BIG RALPHIE
Natalie Cahill
I always thought Ralphie was handsome. Our first date was at an Applebee’s in East Orange. I had tap water with ice, he had the house cocktail: a mug of viscous blue syrup with a single despondent gummy shark sunken at the bottom. The gummy shark made me believe in God. I wanted to gnaw on it until I lost a tooth. I wanted Ralphie to think me secular.
I couldn’t stop pulling that yellow foamy stuff out of a tear in the leather booth–you know the stuff I’m talking about. I kept tearing it out, even while Ralphie was talking, balling the yellow strands into my messenger bag and thinking about the new and exciting life path I had chosen for myself. I almost pulled off a loose thread of my skirt. I thought about it unraveling, my bare thighs against the sweaty vinyl seat, and how that feeling might bring me closer to my New God. The waitress came to take our order and mentioned a big quesadilla special. I said, oh boy, Ralphie, can we! Can we please get the big quesadilla special! He said, sure, baby. You get ten quesadillas if you want. It’s all on Big Ralphie.
From then on, it really was all on Big Ralphie. He owned a shower door business that really was quite profitable. I would go to my teaching job like a little princess knowing my eunuch bodyguard would be waiting for me in the parking lot in a MR. SHOWER DOOR van.
My job was hard. The children didn’t respect me. I tried to use the humiliation of being so infantilized to bring myself closer to God. During lunchtime, I would self-flagellate in the teachers lounge. I would eat one Triscuit to unlock the other 90% of my brain.

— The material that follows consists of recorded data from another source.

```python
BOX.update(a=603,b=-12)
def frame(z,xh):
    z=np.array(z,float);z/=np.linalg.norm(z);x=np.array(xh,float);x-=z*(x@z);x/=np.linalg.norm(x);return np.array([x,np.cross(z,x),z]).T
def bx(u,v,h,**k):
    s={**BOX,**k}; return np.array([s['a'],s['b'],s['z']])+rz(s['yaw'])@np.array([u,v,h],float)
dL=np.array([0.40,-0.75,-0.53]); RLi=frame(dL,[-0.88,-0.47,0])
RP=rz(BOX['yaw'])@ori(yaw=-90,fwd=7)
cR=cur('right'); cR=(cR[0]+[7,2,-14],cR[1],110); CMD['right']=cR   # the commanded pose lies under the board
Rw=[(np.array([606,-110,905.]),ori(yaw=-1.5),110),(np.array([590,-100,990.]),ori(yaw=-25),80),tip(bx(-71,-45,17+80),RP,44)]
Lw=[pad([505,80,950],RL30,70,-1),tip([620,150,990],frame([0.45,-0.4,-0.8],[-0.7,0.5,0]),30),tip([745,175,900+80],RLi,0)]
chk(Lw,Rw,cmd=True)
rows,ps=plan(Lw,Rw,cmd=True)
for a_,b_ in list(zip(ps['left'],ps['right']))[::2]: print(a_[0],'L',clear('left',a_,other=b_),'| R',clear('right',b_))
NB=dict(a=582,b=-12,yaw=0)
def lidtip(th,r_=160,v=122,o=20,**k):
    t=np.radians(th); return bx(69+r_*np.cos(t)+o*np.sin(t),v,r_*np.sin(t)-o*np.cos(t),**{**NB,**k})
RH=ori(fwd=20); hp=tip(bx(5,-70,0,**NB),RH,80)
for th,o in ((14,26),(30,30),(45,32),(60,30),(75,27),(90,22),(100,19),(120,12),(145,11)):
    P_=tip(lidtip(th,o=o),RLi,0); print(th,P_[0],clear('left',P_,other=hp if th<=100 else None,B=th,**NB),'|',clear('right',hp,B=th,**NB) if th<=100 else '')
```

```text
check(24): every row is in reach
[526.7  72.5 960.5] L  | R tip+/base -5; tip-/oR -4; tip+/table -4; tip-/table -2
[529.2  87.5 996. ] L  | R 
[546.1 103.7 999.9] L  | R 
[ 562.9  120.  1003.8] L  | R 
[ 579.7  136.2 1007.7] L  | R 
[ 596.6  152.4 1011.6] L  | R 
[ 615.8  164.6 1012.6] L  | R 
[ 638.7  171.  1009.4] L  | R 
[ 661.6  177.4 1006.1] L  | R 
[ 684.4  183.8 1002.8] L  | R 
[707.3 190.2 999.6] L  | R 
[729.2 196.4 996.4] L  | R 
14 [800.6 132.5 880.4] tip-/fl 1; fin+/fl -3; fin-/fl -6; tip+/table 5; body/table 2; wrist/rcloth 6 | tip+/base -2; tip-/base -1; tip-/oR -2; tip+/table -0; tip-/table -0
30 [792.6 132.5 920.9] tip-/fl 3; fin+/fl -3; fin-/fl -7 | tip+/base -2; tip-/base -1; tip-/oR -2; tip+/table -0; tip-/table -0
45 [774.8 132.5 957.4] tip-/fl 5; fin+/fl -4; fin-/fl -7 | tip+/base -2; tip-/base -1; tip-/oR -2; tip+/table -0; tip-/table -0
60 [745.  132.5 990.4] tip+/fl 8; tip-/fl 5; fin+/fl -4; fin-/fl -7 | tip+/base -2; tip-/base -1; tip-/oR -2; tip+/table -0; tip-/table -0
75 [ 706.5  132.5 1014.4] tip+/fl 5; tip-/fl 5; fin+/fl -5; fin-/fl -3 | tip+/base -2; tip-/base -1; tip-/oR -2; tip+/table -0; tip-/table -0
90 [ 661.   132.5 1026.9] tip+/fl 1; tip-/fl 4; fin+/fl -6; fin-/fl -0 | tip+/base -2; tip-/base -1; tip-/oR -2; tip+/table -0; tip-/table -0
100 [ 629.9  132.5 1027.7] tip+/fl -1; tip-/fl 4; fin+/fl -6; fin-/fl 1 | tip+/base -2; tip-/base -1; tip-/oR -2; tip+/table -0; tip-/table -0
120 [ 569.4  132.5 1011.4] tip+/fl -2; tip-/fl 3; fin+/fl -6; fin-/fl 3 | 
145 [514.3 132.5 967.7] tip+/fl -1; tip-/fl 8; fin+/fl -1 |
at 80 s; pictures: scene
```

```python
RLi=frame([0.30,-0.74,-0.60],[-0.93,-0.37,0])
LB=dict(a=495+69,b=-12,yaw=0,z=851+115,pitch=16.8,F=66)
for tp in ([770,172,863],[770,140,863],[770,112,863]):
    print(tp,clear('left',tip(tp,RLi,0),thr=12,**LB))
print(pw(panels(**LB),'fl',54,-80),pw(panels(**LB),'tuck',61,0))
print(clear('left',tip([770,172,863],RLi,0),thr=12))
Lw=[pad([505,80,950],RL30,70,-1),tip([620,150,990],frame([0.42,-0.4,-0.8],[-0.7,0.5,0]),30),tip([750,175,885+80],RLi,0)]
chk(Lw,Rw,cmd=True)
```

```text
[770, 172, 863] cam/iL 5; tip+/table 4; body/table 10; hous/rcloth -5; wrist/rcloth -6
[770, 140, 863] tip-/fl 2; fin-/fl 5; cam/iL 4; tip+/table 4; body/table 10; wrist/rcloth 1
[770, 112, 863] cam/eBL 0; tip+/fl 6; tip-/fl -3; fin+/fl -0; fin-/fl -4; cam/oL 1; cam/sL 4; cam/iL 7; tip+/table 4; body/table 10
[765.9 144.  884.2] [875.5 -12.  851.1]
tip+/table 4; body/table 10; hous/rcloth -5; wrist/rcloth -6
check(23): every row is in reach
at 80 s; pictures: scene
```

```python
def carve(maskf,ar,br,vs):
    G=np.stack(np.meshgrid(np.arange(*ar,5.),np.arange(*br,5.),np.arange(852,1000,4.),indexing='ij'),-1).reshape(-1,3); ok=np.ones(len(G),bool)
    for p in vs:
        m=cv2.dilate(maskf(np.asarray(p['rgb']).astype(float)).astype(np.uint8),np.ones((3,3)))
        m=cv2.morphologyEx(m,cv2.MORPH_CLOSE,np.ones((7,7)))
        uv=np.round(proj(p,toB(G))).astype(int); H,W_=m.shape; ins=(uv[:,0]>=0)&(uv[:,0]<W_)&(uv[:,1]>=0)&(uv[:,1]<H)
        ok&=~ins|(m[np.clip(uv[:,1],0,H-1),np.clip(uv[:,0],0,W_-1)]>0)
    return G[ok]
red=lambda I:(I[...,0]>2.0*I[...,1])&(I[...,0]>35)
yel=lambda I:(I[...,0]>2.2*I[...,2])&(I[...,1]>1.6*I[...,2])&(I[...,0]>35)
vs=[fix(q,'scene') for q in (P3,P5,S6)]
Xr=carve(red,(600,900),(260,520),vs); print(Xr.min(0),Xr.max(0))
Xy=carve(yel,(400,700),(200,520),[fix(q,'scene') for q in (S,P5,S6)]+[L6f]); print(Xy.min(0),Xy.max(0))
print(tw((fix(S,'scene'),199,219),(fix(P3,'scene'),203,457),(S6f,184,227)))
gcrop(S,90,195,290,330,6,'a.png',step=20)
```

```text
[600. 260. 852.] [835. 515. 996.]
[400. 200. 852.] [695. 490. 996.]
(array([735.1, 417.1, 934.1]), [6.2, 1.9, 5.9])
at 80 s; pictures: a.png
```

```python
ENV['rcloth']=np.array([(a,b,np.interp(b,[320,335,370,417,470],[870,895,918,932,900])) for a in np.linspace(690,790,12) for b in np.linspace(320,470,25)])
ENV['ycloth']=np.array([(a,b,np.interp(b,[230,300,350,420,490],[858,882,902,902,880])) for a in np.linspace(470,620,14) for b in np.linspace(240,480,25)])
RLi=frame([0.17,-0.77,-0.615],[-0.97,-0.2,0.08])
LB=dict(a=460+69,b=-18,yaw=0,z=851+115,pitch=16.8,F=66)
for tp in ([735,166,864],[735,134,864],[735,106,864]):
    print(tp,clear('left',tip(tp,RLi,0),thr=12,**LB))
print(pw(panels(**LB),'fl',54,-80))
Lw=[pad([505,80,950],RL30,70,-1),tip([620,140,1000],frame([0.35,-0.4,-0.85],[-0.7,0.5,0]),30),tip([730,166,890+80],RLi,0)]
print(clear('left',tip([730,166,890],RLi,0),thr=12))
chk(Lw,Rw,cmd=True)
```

Ralphie told me not to complain, he told me some people don’t have jobs and some people aren’t dating Mr. Shower Door. I almost told him about my big religious plans but instead I just watched him watching River Monsters. I tried to picture what God looked like. For some reason, I imagined a wedding ice sculpture carved into a swan but melting so, so fast. He was dripping away and becoming littler every moment, giving me all of his water to drink up. I was so hydrated. I had felt that this ice sculpture had been real ever since our first date at the East Orange Applebee’s, ever since the gummy shark bobbed to the bottom of Ralphie’s glass. Don’t ask me to explain myself because some things are simply beyond the realm of all logical possibility.
Ralphie became my husband, and later an opera singer. He could not manage any Pavarotti but sometimes he could do a little bit of Caruso. He practiced his scales once a week and the rest of the time he ordered Big Deals and Big Saves from all our local fast food places, 10 million gray-scaled burgers and dripping Oreo McFuck milkshakes piling up at our humble doorstep. He would slurp down his lard and say, God, this lard is incredible. Thank God for these Big Deals and Big Saves.
Sometimes, I would go on long drives through East Orange while listening to rock music instead of praying. I couldn’t tell Ralphie about my new hobby because he only believed in opera. One time someone played Pearl Jam at a christening we were attending and he started screaming. If I was feeling really indulgent on one of my drives, I would pick up a head of iceberg lettuce at the store and eat it while parked by the riverbank doing my self-flagellations. I would consider the loons craning their long necks to the sun and the rabbits hopping through the deadened brush of wintered New Jersey. I would consider that I had to teach my middle school class The Great Gatsby the next Monday. I would consider killing myself.
On our honeymoon at the Borgata in Atlantic City, I asked Ralphie if he really thought I was beautiful. I didn’t want to be worshipped like a Pantene model or anything crazy like that. I wanted to be considered the way you might look at a painting of outer space in a doctor’s office. A quiet nod, tacit appreciation. He told me to shut up, he ate five hard-boiled eggs at once, and I drank a little more God’s water.
When I was a little girl, my mom said that if I didn’t wear a helmet while riding my bike, my head would crack like an egg. I thought that if an egg was determined to crack, it could do so under any circumstances. The pressure of the universe and the knowledge of God could always be bearing down upon the egg. The yolk could fill up a whole helmet.